Crimes societários: Breve resumo
Neste artigo fazemos um resumo sintético dos principais crime societários.
sexta-feira, 11 de abril de 2025
Atualizado às 08:44
As S.A.s - Sociedades Anônimas são pilares da economia moderna, mobilizando capitais, gerando empregos e impulsionando a inovação. Sua estrutura complexa, que separa propriedade (acionistas) e gestão (administradores), e sua capacidade de captar recursos no mercado de capitais, no entanto, também abrem espaço para condutas ilícitas específicas, que podem gerar graves consequências não apenas financeiras e reputacionais, mas também criminais para os indivíduos envolvidos.
Embora a lei 6.404/76, a lei das S.A., seja o marco fundamental que rege a criação, organização, direitos e deveres dentro dessas companhias, ela própria, após diversas reformas (notadamente a lei 10.303/01), não concentra mais em seu texto a maioria das tipificações penais. Os crimes classicamente associados ao ambiente das S.A.s encontram-se hoje dispersos, principalmente, na lei 6.385/76 (que regula o mercado de valores mobiliários), no CP e em legislações extravagantes que tratam de temas como ordem tributária, sistema financeiro e meio ambiente.
Este artigo tem como objetivo apresentar um resumo dos principais tipos penais que mais diretamente se relacionam com a vida de uma Sociedade Anônima, explicando suas condutas, os bens jurídicos protegidos e sua conexão com os deveres e responsabilidades estabelecidos, ainda que indiretamente, pela lei 6.404/76. Compreender esses crimes é essencial para administradores, conselheiros, acionistas, auditores e todos os profissionais que atuam nesse ambiente, visando a prevenção e a mitigação de riscos penais.
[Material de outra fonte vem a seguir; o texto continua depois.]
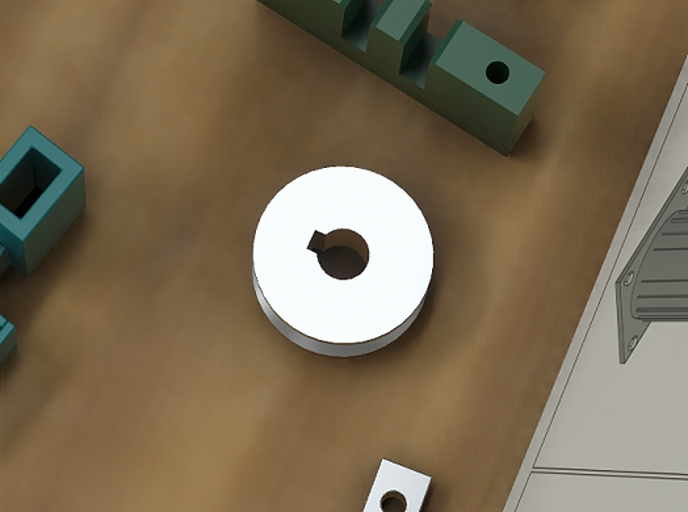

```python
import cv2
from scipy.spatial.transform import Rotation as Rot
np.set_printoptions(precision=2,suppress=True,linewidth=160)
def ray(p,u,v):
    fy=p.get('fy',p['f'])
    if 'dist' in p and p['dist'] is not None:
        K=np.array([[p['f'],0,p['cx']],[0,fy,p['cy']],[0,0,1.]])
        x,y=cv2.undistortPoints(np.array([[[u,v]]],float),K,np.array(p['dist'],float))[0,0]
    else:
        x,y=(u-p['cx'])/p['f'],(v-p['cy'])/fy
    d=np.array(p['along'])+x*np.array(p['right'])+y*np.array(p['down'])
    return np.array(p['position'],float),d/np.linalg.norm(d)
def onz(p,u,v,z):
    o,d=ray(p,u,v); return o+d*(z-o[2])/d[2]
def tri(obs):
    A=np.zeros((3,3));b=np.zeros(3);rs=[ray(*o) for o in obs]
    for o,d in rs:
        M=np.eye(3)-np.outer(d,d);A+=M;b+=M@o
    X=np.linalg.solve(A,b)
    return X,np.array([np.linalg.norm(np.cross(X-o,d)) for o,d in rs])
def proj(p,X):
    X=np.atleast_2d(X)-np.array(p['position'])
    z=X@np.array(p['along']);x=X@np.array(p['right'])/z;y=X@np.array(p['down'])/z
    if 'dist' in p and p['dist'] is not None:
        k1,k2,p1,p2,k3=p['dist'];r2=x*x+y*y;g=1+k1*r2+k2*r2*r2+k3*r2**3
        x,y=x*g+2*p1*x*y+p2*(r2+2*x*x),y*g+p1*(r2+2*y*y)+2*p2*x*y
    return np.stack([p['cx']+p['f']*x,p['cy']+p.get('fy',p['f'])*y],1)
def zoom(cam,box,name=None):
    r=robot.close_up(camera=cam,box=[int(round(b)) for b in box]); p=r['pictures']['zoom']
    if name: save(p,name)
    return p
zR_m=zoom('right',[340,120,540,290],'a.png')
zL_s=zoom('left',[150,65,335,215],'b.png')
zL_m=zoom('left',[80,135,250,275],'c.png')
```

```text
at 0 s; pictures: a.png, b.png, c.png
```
1. O panorama legislativo: A migração dos crimes societários
Originalmente, a lei 6.404/76 continha um capítulo específico sobre disposições penais (capítulo XIX em sua redação original), que tratava de crimes como prestação de informação falsa, exercício abusivo de poder, entre outros. Contudo, buscando maior especialização e adequação, especialmente com o desenvolvimento do mercado de capitais, muitas dessas condutas foram redefinidas, aprimoradas e transferidas para outros diplomas.
A lei 10.303, de 2001, foi um marco nessa reestruturação, alterando tanto a LSA quanto a lei 6.385/76 (LMC - Lei do Mercado de Capitais). Ela inseriu na LMC tipos penais mais específicos e graves para condutas que afetam a confiança e a lisura do mercado, como a manipulação de mercado e o uso indevido de informação privilegiada (insider trading).
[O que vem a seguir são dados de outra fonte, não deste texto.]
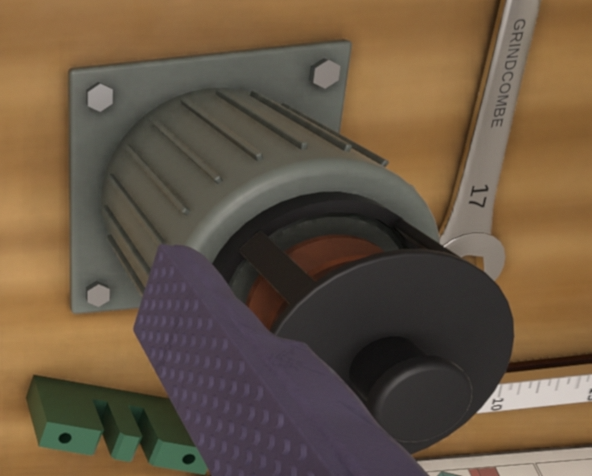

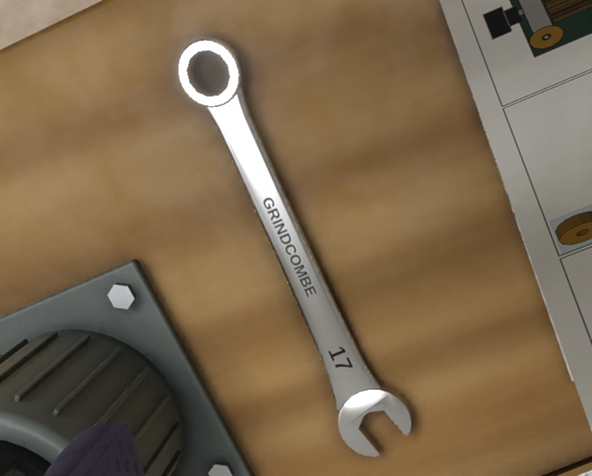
Outras condutas fraudulentas na gestão de S.A.s permaneceram ou foram especificadas no CP, como no art. 177, enquanto crimes relacionados a áreas específicas de atuação da empresa (tributária, ambiental, falimentar, etc.) são regidos por suas leis próprias, mas cuja prática no âmbito de uma S.A. atrai a discussão sobre a responsabilidade dos seus gestores.
Portanto, analisar os "crimes da Lei das S.A." hoje significa, necessariamente, navegar por esse conjunto de leis interconectadas, tendo a lei 6.404/76 como pano de fundo que estabelece os deveres cujo descumprimento doloso pode configurar um crime tipificado em outra norma.
2. Crimes contra o mercado de capitais (lei 6.385/76)
As S.A.s de capital aberto, por negociarem seus valores mobiliários (ações, debêntures, etc.) em bolsa ou balcão organizado, estão sujeitas a um conjunto específico de crimes previstos na lei 6.385/76, que visam proteger a confiança, a transparência e a eficiência do mercado. Os mais relevantes são:
2.1. Manipulação de mercado (Art. 27-C da lei 6.385/76):
- Conduta: Realizar operações simuladas ou executar outras manobras fraudulentas destinadas a elevar, manter ou baixar artificialmente a cotação, o preço ou o volume negociado de um valor mobiliário, com o fim de obter vantagem indevida ou lucro para si ou para outrem, ou causar dano a terceiros.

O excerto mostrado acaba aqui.